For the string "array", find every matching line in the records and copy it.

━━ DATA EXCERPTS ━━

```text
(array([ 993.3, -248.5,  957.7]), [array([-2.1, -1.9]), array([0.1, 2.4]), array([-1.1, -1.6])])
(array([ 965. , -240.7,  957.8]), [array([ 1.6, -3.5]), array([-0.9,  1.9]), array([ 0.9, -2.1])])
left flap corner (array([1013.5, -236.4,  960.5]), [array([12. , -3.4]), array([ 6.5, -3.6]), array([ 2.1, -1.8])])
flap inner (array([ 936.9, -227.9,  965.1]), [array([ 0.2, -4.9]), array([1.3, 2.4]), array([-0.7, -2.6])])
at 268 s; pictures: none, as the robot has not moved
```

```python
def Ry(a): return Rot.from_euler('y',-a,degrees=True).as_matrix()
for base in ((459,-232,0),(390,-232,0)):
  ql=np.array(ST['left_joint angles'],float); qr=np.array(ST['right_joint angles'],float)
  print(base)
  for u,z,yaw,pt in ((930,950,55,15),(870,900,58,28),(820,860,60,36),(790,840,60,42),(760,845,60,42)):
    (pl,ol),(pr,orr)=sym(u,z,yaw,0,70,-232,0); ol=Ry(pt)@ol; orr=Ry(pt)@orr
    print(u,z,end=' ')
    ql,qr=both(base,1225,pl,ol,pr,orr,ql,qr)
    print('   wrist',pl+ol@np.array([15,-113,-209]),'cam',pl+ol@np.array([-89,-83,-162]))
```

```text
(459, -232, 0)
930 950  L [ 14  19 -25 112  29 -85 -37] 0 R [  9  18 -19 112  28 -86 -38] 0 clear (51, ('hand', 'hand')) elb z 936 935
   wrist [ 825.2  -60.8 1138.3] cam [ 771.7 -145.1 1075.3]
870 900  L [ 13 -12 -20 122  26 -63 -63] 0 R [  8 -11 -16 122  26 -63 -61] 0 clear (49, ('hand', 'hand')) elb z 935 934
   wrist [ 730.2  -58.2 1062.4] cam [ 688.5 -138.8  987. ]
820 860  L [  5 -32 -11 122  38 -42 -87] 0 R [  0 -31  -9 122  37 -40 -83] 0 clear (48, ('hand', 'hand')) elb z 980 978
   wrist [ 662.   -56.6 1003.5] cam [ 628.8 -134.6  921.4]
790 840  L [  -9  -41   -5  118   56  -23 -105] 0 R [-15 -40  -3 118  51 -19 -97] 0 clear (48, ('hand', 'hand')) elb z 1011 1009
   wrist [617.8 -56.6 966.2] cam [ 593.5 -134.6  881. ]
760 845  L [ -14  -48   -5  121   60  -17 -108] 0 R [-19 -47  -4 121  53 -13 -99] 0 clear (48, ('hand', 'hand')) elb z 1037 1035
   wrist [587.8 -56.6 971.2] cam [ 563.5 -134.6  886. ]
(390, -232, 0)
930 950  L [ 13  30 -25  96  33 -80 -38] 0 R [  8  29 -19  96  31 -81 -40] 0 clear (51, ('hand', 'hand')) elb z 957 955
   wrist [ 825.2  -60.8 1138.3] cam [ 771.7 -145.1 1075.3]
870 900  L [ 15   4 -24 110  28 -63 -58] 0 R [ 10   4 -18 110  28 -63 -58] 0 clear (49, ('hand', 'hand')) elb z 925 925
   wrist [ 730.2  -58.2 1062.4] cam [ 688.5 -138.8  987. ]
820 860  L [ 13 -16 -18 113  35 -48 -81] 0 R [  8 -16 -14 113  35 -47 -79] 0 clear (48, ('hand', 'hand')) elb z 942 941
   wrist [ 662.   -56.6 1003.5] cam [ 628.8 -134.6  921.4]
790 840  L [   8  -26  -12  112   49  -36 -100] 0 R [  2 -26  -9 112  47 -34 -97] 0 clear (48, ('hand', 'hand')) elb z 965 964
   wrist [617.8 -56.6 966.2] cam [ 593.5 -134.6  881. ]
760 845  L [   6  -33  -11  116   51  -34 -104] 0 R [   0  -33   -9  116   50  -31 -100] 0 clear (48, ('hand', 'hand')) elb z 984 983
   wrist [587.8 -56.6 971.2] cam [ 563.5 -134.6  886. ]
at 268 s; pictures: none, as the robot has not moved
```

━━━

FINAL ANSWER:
(array([ 993.3, -248.5,  957.7]), [array([-2.1, -1.9]), array([0.1, 2.4]), array([-1.1, -1.6])])
(array([ 965. , -240.7,  957.8]), [array([ 1.6, -3.5]), array([-0.9,  1.9]), array([ 0.9, -2.1])])
left flap corner (array([1013.5, -236.4,  960.5]), [array([12. , -3.4]), array([ 6.5, -3.6]), array([ 2.1, -1.8])])
flap inner (array([ 936.9, -227.9,  965.1]), [array([ 0.2, -4.9]), array([1.3, 2.4]), array([-0.7, -2.6])])
  ql=np.array(ST['left_joint angles'],float); qr=np.array(ST['right_joint angles'],float)
    print('   wrist',pl+ol@np.array([15,-113,-209]),'cam',pl+ol@np.array([-89,-83,-162]))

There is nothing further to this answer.